Satan was right. At this point Adam and Eve didn’t know right from wrong, good from evil. Being good by obeying some law that defined “good” was not a concern to them at all. They lived completely by faith in their Creator and in what HE SAID TO THEM!.
Satan’s temptation was to cast doubt in Eve’s mind as to the Creator’s love for her, His concern for her welfare, and whether or not she could trust Him to take care of her. Then he enticed her to move from this life of simple faith in God to a life of taking care of herself—making decisions for herself about matters concerning right and wrong, matters that did not concern her because they are in God’s sphere and not in man’s.
Satan’s temptation was to entice Eve to compete with God by doing His job for Him, to literally “be like God!” You know the story of Eve’s decision and Adam’s passive willingness to share in her tasty snack.
When Adam and Eve ate of the fruit of the Tree of the Knowledge of Good and Evil, they did, in a real way, “become like God” as Satan had said. Their “eyes were opened” and they saw the world, for the first time, in terms of “good” and “evil,” just as does the Judge of all the earth. We call this event “the fall,” but in a real sense, it was not a fall downward, but a reach upward! It was man attempting to be what he was not, an attempt to assume God’s exclusive prerogative to distinguish and decide between good and evil, and therefore an attempt to be like God Himself!
So, you can see that the name of the tree from which they ate is very significant. The issue was not simply that Adam and Eve disobeyed God by doing what He had instructed them not to do, but by disobeying God and now being able to distinguish between good and evil they moved from a faith basis of operation–simply trusting God for everything, irrespective of any ethical code–to an obedience basis.

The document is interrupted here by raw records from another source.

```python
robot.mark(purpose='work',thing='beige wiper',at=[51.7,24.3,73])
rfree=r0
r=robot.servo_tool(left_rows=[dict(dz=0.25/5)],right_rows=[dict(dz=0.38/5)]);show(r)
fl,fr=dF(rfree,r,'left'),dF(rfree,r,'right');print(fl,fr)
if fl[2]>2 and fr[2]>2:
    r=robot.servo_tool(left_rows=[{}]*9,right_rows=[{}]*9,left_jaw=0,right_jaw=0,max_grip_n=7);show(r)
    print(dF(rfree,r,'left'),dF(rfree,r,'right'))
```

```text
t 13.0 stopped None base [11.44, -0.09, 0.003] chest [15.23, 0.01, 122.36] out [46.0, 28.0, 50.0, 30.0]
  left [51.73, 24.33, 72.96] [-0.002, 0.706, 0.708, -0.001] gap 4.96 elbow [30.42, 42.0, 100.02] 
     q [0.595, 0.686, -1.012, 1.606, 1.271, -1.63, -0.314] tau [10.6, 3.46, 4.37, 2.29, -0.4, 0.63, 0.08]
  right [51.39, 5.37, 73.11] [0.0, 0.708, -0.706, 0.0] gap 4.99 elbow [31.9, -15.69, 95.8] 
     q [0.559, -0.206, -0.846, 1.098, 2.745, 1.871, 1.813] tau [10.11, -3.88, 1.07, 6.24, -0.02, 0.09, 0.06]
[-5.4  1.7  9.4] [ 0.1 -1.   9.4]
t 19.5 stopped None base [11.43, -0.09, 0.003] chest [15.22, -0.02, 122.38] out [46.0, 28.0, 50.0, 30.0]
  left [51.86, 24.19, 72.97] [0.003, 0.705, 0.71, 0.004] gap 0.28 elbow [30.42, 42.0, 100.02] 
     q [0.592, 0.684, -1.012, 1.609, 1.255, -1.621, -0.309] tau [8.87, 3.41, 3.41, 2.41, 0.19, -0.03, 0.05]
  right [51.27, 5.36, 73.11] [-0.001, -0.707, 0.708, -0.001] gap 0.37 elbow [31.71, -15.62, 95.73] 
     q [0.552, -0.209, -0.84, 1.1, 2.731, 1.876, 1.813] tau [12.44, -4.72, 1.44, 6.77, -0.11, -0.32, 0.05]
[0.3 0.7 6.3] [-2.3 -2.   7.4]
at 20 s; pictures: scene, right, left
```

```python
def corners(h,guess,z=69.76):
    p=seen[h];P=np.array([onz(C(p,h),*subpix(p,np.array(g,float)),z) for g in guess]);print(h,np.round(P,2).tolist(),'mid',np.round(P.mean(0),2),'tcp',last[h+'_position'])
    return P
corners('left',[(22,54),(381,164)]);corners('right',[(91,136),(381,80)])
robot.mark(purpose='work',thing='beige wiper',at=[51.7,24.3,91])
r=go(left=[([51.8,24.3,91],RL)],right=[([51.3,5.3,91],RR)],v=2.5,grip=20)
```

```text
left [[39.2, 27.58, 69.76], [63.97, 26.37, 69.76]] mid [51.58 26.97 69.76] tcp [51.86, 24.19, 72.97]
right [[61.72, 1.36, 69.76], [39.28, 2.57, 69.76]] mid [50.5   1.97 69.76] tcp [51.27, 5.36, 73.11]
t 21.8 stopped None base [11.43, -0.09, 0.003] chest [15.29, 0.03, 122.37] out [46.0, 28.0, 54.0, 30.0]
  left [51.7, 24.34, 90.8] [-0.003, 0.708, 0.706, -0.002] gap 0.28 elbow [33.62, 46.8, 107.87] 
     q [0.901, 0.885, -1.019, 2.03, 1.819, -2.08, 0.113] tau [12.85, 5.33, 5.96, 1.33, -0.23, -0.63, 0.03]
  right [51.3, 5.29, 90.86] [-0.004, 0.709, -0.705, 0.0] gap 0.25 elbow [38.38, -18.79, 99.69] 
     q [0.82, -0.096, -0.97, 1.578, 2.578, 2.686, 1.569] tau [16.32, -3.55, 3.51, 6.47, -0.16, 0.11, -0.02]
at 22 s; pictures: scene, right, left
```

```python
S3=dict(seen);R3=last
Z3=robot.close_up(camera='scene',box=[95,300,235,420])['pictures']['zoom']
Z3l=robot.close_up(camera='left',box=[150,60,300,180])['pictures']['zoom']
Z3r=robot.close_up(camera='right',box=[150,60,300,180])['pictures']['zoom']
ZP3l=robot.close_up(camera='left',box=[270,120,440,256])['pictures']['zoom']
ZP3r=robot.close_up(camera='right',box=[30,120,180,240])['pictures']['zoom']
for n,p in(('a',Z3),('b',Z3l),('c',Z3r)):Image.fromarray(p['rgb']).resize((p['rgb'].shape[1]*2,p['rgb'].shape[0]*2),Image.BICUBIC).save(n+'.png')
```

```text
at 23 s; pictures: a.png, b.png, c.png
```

They didn’t just disobey, but for the first time, with opened eyes, now right and wrong became a concern, rather than just faith in what God said alone. They saw what they had done—disobey God—and they saw with their new insight into good and evil, that to disobey God was evil. They became aware, for the first time, of how little like God they really were!
Before they sinned, Adam and Eve couldn’t care less about not being holy and righteous like God. They were content with being man as God had made them. Now, however, since eating of the fruit of the tree, they felt a desire to be good as God is good and not to be evil—to be ethical and not unethical; to be moral and not immoral.
Before, they were content to be acceptable to God based on WHO THEY WERE: objects of His love, a love that creates the object of its affection. Now, their desire was to be acceptable to God based on WHAT THEY DID—”good” and not “evil.”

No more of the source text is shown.